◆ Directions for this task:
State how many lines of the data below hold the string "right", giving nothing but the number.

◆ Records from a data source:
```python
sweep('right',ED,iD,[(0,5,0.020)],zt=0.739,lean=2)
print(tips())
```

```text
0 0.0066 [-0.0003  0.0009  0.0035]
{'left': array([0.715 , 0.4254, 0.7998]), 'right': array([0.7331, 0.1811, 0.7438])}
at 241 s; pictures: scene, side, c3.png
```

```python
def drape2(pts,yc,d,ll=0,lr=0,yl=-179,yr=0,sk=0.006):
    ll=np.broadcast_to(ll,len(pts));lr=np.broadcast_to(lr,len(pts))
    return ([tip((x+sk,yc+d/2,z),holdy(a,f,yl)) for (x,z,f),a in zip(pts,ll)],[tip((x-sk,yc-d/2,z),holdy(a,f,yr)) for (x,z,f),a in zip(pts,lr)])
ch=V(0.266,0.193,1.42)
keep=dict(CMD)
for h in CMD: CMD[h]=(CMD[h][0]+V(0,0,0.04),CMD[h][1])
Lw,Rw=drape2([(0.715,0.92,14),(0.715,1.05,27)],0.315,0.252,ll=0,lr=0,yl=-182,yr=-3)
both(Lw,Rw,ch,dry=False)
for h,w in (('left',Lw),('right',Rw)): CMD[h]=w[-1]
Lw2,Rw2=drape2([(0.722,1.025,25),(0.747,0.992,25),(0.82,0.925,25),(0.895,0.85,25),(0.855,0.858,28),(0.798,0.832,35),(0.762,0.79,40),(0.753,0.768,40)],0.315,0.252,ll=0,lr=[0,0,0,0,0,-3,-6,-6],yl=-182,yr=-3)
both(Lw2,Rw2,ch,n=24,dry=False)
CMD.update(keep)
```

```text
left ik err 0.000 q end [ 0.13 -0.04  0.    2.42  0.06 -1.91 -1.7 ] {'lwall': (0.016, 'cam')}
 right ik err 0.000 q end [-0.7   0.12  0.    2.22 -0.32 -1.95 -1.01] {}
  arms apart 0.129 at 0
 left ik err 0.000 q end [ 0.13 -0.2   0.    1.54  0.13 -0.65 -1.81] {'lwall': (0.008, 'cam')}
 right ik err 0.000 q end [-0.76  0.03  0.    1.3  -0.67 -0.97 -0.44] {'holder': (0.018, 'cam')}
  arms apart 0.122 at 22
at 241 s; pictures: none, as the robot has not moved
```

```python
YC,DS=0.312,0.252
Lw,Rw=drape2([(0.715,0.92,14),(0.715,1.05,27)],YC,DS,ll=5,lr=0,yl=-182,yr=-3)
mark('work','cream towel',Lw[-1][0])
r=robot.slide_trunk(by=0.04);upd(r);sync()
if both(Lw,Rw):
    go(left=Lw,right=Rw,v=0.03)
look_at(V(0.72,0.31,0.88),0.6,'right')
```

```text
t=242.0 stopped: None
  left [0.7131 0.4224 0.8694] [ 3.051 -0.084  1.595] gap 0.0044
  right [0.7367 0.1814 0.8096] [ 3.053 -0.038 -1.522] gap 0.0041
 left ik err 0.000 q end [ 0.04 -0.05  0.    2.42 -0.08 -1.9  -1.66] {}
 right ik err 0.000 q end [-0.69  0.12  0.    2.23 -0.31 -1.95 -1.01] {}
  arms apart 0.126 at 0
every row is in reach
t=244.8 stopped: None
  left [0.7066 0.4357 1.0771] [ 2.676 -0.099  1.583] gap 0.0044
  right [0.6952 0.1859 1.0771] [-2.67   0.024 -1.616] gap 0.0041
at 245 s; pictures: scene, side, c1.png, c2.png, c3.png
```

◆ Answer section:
10